Güncelleme Tarihi:
Başkent Ankara’da yaz-kış demeden tam 40 yıldır ihtiyaç sahiplerinin yardımına koşan 70 yaşındaki emekli Alparslan Sezek, sayısız aileye yardım eli uzatıyor. Yıllar önce giysiye ihtiyacı olan üç üniversite öğrencisine yardım ederek bu işe adım atan Alparslan Sezek, başlangıçta sadece kendi imkânlarıyla yaptığı yardımlara, zamanla yakınları ve arkadaşlarının da katkı sunmaya başladığını, her gün çoğu evi ziyaret ederek zor durumda olana merhem olmaya çalıştıklarını söyledi.
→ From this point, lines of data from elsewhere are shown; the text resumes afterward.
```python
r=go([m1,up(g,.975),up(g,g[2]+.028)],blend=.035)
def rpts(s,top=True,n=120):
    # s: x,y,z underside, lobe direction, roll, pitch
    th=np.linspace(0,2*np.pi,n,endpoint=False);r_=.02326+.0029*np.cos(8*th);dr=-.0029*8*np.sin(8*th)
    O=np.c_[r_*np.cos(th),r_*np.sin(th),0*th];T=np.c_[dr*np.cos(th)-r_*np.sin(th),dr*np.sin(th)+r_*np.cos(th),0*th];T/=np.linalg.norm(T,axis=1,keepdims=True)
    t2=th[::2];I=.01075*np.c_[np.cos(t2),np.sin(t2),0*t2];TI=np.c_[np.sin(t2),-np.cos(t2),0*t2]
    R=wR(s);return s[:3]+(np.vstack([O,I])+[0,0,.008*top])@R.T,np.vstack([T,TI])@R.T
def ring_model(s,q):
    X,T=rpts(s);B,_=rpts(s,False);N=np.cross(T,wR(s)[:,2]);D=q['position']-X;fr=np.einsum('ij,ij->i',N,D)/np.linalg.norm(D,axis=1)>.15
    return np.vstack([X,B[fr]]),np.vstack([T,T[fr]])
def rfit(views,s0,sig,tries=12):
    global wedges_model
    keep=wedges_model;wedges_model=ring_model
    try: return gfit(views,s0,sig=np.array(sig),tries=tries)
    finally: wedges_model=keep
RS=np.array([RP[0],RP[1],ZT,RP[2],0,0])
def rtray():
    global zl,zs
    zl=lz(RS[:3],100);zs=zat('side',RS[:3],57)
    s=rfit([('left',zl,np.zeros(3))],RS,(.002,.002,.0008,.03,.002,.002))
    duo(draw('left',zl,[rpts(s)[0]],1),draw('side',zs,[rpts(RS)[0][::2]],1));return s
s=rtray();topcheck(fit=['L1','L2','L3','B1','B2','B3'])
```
Ankara Kalesi-Hisar Kasrı’nda engelli bireyleri bulunan ailelere moral-motivasyon günü düzenleyen Sezek, özetle şunları söyledi:
GÖREN DUYAN BANA ULAŞIYOR
“İçimde insanların yaşamına dokunma hissim ve isteğim hep vardı. 1980’li yıllarda gönüllü olarak insanlara yardım etmeye başladım. Özellikle engelli çocukları olan ailelere odaklanıyorum ancak normal takip ettiğimiz ailelerimiz de var. Onlara da elimizden geldiğince destek oluyoruz. Eskiden Bahçelievler’de oturuyordum. Bu yolculuğa ev sahibimin vesilesiyle başladım, onun sayesinde üç üniversite öğrencisiyle tanıştım; maddi durumları iyi değildi ve üniversitelerini bitirmek durumundalardı. 1982 yılında bu üç öğrenciye takım elbise aldım. Onlar hem içimdeki o hissin hem de yardımların başlangıç noktası oldu. O gün bugündür yardımlarıma devam ediyorum. Özellikle 2000’li yıllarda bu işi daha da hızlandırdım. Güzel bir çevre edindim. Kimse beni yalnız bırakmadı. Şu anda yardım ettiğim ailelerin sayısını bilmiyorum bile. Dört engelli okuluyla doğrudan çalışıyorum. Onların dışında bireysel olarak takip ettiğim aileler var. Beni duyan, gören insanlar bana ulaşıyor. Aileler birbirlerine haber veriyor. Her aileyi tek tek ziyaret ediyorum, gerçekten ihtiyaçları olup olmadığını tespit edip ona göre yardımda bulunuyorum.
BİR ÇAĞRIMIZ VAR
Okumak isteyen çocuklarımız var ama maddi imkânsızlıklar nedeniyle güçlük yaşıyorlar. Bazı ailelerin ise neredeyse hiç ev eşyası yok. Önceliğimiz, okumak isteyen çocuklara destek olmak. Sonra da ev eşyası olmayan ailelere yardım etmeye çalışıyoruz. Gönüllü arkadaşlarımız var; öğretmenler, fizyoterapistler ve birçok meslek grubundan dostlarımız bize eşlik ediyor. Hatta birlikte aileleri ziyaret ediyoruz. Gidip gören herkes çok duygulanıyor, ‘Eksiklerimizi fark ettik’ diyorlar. Yaptığımız etkinliklerde herkesin katkısı var; bu sadece bir kişinin işi değil. Engelli ailelerimiz için Ankara Kalesi-Hisar Kasrı’nda bir etkinlik düzenledik. Yaklaşık 7-8 yıldır engelli ailelerimizi bir araya getiriyoruz. Müzikli sabah kahvaltıları ve eğlencelerle onları mutlu etmeye çalışıyoruz. Amacımız moral vermek. Bu ailelerin özellikle morale çok ihtiyacı var. Toplumdan soyutlanıyorlar, kendilerini dış dünyaya kapatıyorlar. Bize ‘Ayda bir kere de olsa buraya gelmek, biraz olsun rahatlamak çok iyi geliyor’ diyorlar. Onlarla olmaktan ötürü mutluyuz. Aile ve Sosyal Hizmetler Bakanımıza da bir çağrımız var. Gerçekleştirdiğimiz etkinliklere katılmasını ve bu ortamı yakından görmesini çok isteriz."